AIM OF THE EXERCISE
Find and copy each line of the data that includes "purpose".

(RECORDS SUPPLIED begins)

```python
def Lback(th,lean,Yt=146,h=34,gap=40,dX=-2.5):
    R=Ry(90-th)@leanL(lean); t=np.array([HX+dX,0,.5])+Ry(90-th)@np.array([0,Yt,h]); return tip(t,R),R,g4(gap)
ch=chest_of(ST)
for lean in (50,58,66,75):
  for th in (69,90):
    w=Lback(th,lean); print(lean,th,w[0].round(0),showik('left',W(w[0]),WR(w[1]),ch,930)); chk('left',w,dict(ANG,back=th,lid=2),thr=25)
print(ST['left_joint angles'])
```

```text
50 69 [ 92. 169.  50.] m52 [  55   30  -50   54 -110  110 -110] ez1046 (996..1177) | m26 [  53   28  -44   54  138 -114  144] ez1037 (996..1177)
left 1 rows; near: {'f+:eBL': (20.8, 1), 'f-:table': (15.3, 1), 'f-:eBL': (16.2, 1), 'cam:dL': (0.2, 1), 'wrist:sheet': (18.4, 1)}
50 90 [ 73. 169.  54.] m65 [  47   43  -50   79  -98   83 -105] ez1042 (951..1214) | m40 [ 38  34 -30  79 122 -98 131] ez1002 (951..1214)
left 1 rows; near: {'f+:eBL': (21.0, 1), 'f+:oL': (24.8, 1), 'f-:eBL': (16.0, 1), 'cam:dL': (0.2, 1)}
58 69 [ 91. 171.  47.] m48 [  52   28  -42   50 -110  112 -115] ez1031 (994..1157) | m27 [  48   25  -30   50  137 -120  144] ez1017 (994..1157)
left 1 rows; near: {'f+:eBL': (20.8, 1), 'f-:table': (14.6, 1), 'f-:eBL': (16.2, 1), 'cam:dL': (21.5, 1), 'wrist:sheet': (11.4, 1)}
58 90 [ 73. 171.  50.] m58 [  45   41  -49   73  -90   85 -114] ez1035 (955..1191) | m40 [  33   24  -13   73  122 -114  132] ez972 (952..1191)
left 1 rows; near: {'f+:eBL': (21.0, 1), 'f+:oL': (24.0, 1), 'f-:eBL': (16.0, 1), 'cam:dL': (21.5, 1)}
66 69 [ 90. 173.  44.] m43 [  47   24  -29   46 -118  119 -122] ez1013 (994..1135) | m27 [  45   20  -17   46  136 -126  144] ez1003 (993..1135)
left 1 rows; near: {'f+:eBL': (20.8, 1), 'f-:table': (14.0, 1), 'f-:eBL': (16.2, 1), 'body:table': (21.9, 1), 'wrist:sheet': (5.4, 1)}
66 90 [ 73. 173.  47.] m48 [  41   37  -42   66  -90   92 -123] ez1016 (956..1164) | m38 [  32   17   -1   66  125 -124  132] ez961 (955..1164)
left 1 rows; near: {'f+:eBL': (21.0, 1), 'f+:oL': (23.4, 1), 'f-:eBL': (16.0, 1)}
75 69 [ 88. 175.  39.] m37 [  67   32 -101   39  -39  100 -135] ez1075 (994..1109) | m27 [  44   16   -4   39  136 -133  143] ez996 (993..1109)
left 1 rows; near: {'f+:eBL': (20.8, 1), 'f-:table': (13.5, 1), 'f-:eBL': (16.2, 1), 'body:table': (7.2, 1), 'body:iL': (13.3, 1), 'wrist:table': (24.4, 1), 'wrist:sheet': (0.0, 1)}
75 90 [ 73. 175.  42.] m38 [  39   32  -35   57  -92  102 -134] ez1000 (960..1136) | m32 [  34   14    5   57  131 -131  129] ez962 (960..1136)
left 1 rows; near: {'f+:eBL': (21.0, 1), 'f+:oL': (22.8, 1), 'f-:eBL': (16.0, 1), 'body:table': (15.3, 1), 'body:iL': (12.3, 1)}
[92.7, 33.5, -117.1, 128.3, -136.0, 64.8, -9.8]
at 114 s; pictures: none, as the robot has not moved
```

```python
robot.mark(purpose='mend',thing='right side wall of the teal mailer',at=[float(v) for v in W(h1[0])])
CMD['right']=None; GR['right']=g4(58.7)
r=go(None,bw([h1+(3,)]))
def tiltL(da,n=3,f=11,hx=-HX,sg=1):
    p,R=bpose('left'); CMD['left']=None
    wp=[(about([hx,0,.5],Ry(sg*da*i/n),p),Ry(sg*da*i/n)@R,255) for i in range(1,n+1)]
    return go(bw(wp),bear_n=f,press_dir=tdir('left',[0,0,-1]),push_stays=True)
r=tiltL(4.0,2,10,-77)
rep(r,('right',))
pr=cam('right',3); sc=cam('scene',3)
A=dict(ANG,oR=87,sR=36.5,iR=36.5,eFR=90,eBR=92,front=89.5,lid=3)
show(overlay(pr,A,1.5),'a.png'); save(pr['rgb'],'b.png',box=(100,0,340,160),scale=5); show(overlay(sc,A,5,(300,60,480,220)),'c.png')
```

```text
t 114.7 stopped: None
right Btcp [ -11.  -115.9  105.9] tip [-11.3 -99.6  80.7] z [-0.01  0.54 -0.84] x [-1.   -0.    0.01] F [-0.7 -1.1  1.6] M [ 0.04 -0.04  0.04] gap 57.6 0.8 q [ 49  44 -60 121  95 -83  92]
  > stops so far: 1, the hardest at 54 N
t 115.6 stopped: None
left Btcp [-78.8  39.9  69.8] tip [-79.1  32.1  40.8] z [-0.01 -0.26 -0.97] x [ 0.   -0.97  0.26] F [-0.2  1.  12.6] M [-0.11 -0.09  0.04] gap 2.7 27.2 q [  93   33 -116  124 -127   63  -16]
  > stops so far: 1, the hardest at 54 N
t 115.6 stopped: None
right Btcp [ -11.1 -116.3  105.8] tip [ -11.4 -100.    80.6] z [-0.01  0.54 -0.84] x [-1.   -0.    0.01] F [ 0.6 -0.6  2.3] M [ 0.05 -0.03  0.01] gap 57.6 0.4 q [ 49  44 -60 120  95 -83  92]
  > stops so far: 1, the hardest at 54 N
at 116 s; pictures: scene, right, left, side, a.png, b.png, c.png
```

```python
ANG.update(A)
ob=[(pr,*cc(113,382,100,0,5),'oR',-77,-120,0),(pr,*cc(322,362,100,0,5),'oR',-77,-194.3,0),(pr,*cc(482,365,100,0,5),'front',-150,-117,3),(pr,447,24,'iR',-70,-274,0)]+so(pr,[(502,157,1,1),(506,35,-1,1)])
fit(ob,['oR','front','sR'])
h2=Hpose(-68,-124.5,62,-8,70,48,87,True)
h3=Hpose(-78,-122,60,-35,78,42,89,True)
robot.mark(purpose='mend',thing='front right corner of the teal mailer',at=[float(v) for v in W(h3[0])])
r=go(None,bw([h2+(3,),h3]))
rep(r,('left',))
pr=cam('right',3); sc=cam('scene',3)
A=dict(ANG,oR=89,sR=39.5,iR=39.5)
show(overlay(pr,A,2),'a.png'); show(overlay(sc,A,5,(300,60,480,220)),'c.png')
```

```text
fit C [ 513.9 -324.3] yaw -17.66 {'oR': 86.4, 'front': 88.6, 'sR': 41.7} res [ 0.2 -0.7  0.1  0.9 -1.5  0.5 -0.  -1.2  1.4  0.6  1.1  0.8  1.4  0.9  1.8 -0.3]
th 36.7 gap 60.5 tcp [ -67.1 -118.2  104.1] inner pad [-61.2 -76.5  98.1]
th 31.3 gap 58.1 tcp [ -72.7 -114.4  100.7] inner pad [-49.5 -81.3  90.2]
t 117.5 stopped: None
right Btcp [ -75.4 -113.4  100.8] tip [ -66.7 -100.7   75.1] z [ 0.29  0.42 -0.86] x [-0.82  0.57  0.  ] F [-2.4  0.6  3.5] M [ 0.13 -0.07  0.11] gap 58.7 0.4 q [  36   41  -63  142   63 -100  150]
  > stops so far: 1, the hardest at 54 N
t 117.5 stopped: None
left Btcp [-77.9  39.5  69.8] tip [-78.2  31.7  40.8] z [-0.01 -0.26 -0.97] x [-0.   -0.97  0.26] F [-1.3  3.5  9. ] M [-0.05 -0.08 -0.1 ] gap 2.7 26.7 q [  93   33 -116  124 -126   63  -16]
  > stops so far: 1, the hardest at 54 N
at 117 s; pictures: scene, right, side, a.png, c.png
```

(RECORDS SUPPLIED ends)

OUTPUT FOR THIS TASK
robot.mark(purpose='mend',thing='right side wall of the teal mailer',at=[float(v) for v in W(h1[0])])
robot.mark(purpose='mend',thing='front right corner of the teal mailer',at=[float(v) for v in W(h3[0])])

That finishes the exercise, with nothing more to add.